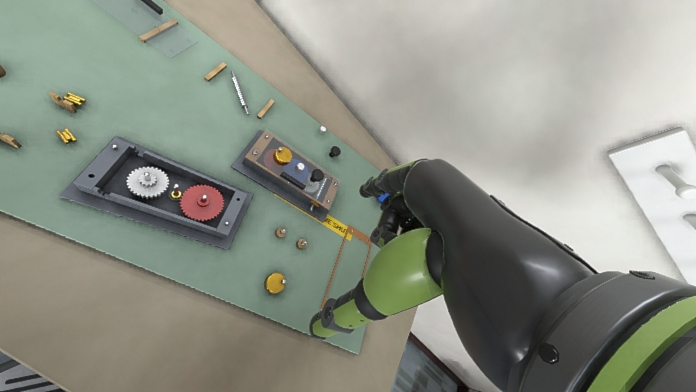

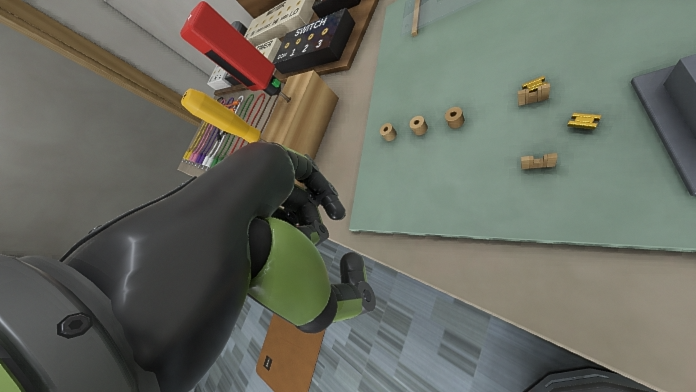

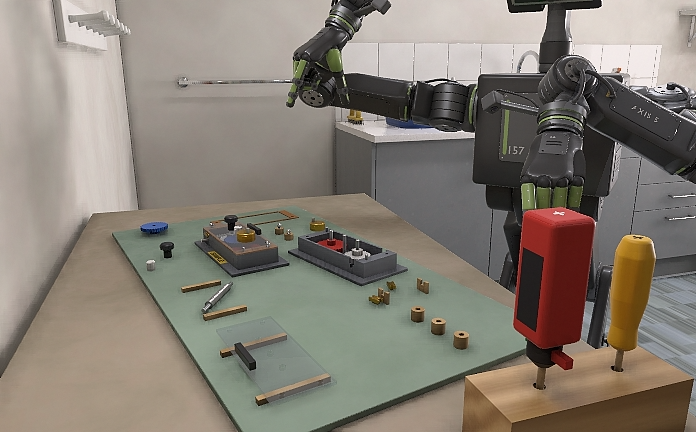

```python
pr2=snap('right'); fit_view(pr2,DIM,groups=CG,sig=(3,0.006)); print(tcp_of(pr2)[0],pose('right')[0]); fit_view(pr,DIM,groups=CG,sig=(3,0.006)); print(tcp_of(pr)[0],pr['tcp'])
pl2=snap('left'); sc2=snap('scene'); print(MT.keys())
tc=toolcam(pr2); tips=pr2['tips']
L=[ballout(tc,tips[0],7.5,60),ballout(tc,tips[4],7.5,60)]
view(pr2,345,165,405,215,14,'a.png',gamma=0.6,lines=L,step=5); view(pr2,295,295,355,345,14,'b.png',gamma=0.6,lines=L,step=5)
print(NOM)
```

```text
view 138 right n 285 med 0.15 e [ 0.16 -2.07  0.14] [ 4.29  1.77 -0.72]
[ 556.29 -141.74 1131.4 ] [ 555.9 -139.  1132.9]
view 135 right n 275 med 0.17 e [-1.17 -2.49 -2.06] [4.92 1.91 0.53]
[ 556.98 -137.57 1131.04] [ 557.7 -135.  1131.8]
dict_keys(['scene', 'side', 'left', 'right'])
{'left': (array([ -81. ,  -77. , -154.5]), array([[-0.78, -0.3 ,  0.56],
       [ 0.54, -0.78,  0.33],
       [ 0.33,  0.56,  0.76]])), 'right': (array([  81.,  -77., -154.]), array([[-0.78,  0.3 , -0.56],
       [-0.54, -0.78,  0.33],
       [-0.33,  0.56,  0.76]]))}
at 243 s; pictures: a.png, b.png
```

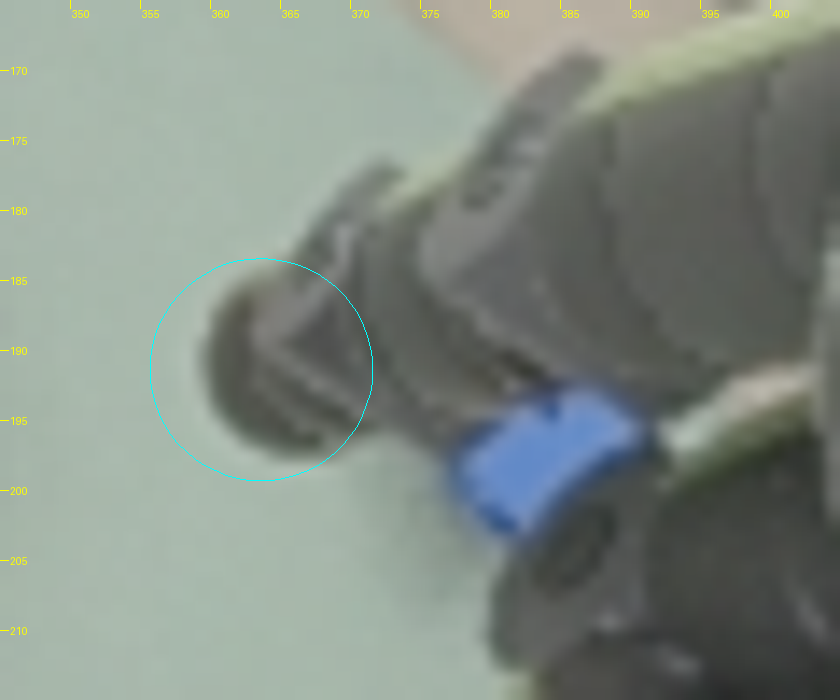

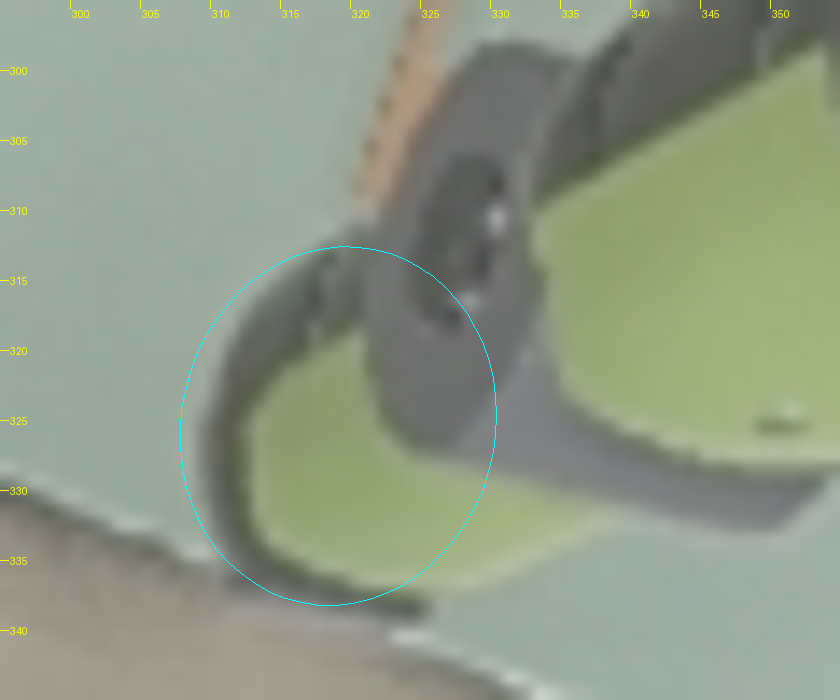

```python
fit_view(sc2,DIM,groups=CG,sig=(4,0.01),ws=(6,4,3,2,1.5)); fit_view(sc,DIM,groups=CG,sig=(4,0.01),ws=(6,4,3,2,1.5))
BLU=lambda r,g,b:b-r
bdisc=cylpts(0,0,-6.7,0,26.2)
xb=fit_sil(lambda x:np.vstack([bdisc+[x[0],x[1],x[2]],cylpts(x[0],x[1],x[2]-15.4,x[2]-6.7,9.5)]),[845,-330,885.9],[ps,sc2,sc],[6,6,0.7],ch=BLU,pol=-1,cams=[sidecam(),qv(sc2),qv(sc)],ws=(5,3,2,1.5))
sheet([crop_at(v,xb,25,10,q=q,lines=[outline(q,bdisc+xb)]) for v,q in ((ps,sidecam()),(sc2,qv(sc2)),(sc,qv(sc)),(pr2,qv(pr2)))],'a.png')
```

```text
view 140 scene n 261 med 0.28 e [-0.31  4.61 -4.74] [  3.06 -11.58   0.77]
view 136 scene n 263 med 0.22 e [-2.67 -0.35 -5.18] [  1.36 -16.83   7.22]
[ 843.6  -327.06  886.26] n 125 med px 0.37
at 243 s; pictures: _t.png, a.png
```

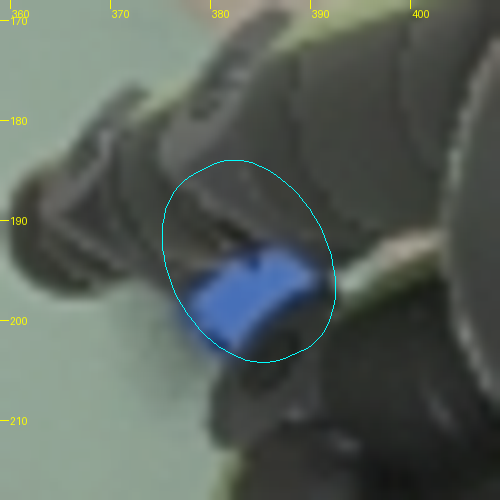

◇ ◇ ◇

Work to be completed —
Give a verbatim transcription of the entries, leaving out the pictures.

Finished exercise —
```python
pr2=snap('right'); fit_view(pr2,DIM,groups=CG,sig=(3,0.006)); print(tcp_of(pr2)[0],pose('right')[0]); fit_view(pr,DIM,groups=CG,sig=(3,0.006)); print(tcp_of(pr)[0],pr['tcp'])
pl2=snap('left'); sc2=snap('scene'); print(MT.keys())
tc=toolcam(pr2); tips=pr2['tips']
L=[ballout(tc,tips[0],7.5,60),ballout(tc,tips[4],7.5,60)]
view(pr2,345,165,405,215,14,'a.png',gamma=0.6,lines=L,step=5); view(pr2,295,295,355,345,14,'b.png',gamma=0.6,lines=L,step=5)
print(NOM)
```

```text
view 138 right n 285 med 0.15 e [ 0.16 -2.07  0.14] [ 4.29  1.77 -0.72]
[ 556.29 -141.74 1131.4 ] [ 555.9 -139.  1132.9]
view 135 right n 275 med 0.17 e [-1.17 -2.49 -2.06] [4.92 1.91 0.53]
[ 556.98 -137.57 1131.04] [ 557.7 -135.  1131.8]
dict_keys(['scene', 'side', 'left', 'right'])
{'left': (array([ -81. ,  -77. , -154.5]), array([[-0.78, -0.3 ,  0.56],
       [ 0.54, -0.78,  0.33],
       [ 0.33,  0.56,  0.76]])), 'right': (array([  81.,  -77., -154.]), array([[-0.78,  0.3 , -0.56],
       [-0.54, -0.78,  0.33],
       [-0.33,  0.56,  0.76]]))}
at 243 s; pictures: a.png, b.png
```



```python
fit_view(sc2,DIM,groups=CG,sig=(4,0.01),ws=(6,4,3,2,1.5)); fit_view(sc,DIM,groups=CG,sig=(4,0.01),ws=(6,4,3,2,1.5))
BLU=lambda r,g,b:b-r
bdisc=cylpts(0,0,-6.7,0,26.2)
xb=fit_sil(lambda x:np.vstack([bdisc+[x[0],x[1],x[2]],cylpts(x[0],x[1],x[2]-15.4,x[2]-6.7,9.5)]),[845,-330,885.9],[ps,sc2,sc],[6,6,0.7],ch=BLU,pol=-1,cams=[sidecam(),qv(sc2),qv(sc)],ws=(5,3,2,1.5))
sheet([crop_at(v,xb,25,10,q=q,lines=[outline(q,bdisc+xb)]) for v,q in ((ps,sidecam()),(sc2,qv(sc2)),(sc,qv(sc)),(pr2,qv(pr2)))],'a.png')
```

```text
view 140 scene n 261 med 0.28 e [-0.31  4.61 -4.74] [  3.06 -11.58   0.77]
view 136 scene n 263 med 0.22 e [-2.67 -0.35 -5.18] [  1.36 -16.83   7.22]
[ 843.6  -327.06  886.26] n 125 med px 0.37
at 243 s; pictures: _t.png, a.png
```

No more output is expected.